Madhya Pradesh Chief Minister Kamal Nath today announced that loans taken from private moneylenders by tribals in the state will be waived off under a government scheme, and the process in this regard will start on August 15.
"We will not only waive loans taken by tribals from moneylenders but also arrange for the return of properties and valuables pledged by them as security. Besides this, we'll ensure that only licensed moneylenders are allowed to lend money to tribals in the future. Those caught lending money to tribals without proper licences will be dealt with sternly," Kamal Nath told a gathering of tribals at an event held to mark World Indigenous People's Day in Chhindwara. He did not elaborate on the scheme.
The Chief Minister also said that all tribals in the state will be provided debit cards that ensure overdraft facilities of up to Rs 10,000. ATMs will also be established in areas with regular markets for tribals, he added.
These announcements came seven months after the Kamal Nath-led Congress returned to power in Madhya Pradesh on the back of a farm loan waiver promise.
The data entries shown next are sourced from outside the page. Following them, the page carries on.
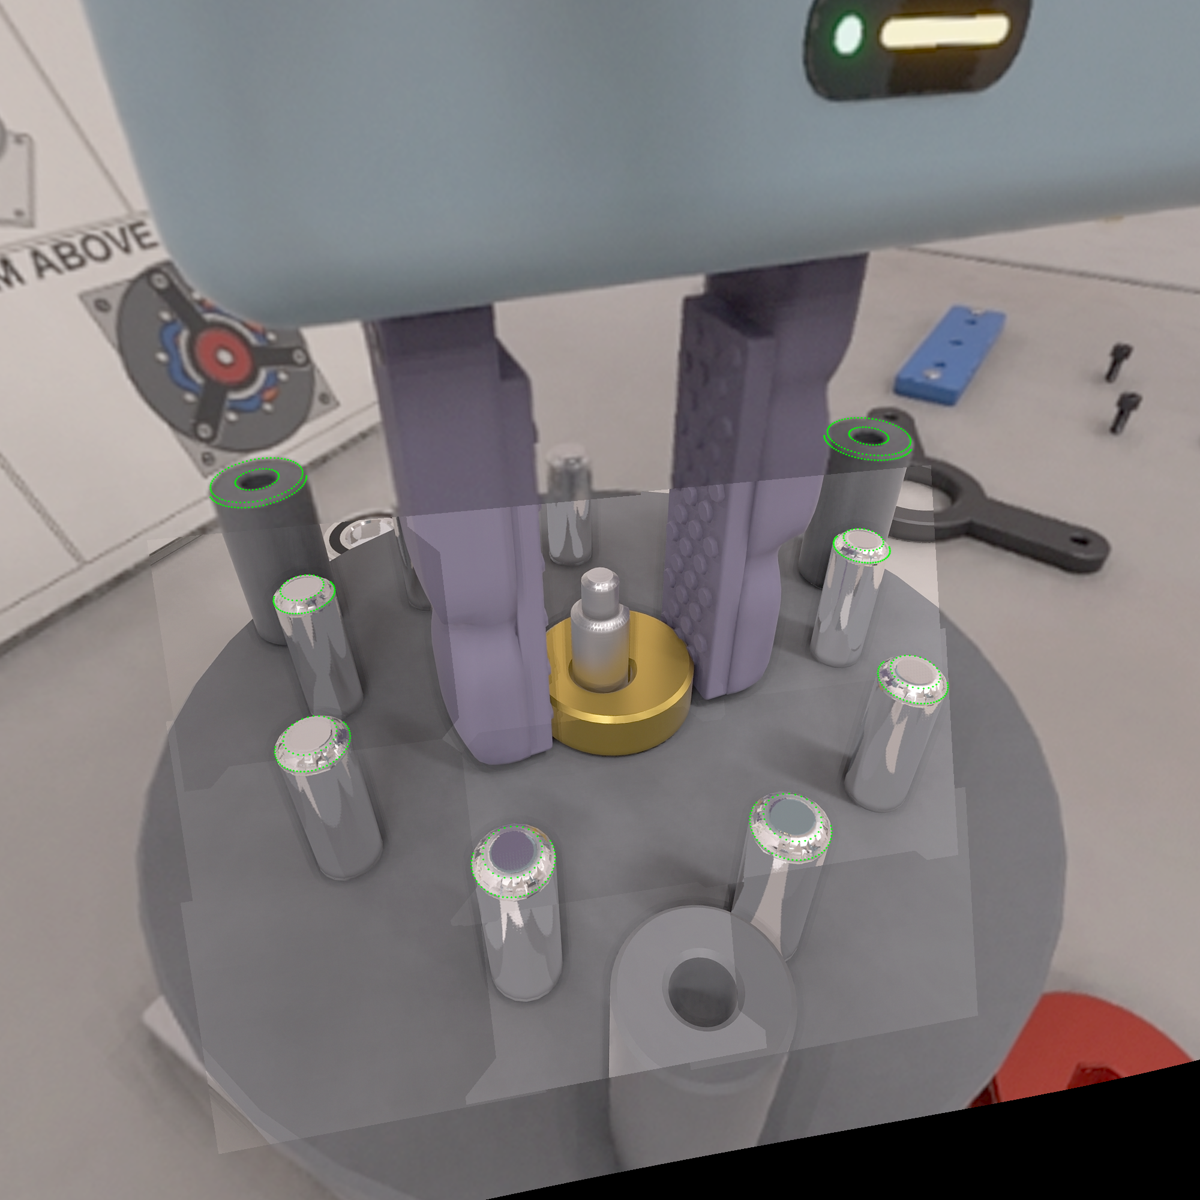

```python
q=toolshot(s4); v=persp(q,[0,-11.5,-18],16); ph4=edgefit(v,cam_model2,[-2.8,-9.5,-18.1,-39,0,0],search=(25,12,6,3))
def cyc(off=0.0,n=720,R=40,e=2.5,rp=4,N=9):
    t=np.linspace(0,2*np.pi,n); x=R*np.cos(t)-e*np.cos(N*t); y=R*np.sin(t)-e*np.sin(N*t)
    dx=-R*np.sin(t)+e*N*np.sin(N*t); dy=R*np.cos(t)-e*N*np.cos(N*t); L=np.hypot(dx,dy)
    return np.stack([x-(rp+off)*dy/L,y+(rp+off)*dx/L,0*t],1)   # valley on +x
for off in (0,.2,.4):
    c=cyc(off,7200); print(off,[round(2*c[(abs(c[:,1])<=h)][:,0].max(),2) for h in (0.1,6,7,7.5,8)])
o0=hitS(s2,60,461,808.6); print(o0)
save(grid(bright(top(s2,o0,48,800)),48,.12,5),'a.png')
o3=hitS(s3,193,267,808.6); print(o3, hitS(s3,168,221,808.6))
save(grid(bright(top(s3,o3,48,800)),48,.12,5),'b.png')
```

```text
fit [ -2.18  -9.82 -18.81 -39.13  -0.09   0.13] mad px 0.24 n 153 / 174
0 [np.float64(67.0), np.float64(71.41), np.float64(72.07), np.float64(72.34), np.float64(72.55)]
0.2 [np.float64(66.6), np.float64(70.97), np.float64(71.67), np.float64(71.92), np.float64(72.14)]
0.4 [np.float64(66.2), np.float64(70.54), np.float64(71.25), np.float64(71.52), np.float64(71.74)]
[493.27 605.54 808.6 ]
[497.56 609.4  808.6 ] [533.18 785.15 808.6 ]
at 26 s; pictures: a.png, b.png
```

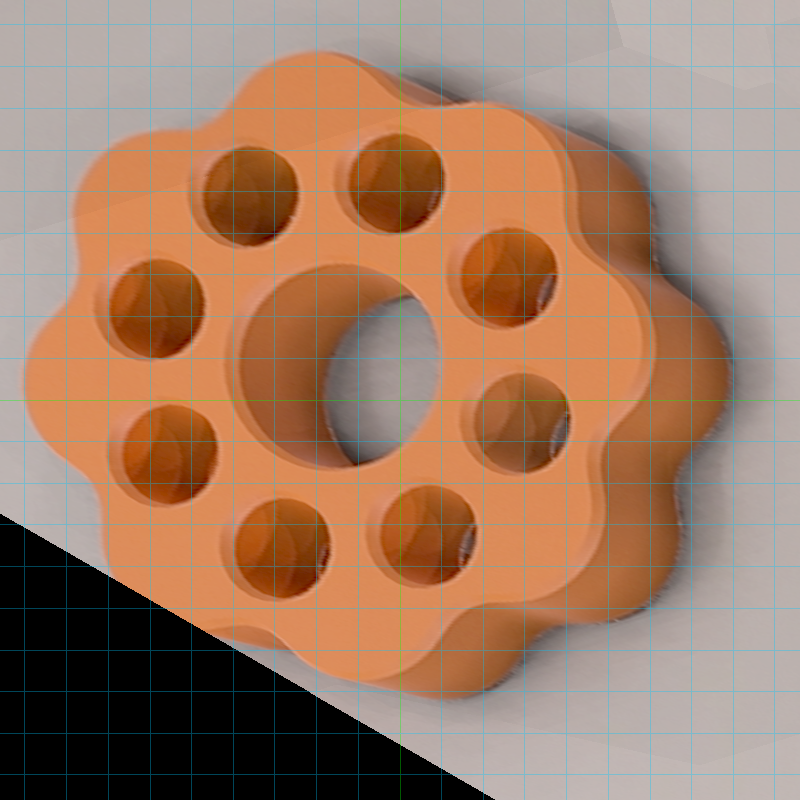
Agricultural loans of up to Rs 2 lakh taken by over 20 lakh farmers from cooperative and nationalised banks have been waived so far.
Besides this, Kamal Nath announced a new scheme aimed at providing 100 kg of rice and ghee to tribal families in the event of a death and 50 kg of rice and ghee in the event of a birth for hosting the customary community feast.
At the same event, Minister of Tribal Welfare Omkar Singh Markam announced that the state will establish 40 Eklavya Schools for tribal children, regularise 53,000 tribal teachers and convert forest villages into revenue villages.
Tribals account for over 20% of the state's population. Kamal Nath later addressed another tribal event in Jhabhu, where bypolls are expected to be held in the coming months.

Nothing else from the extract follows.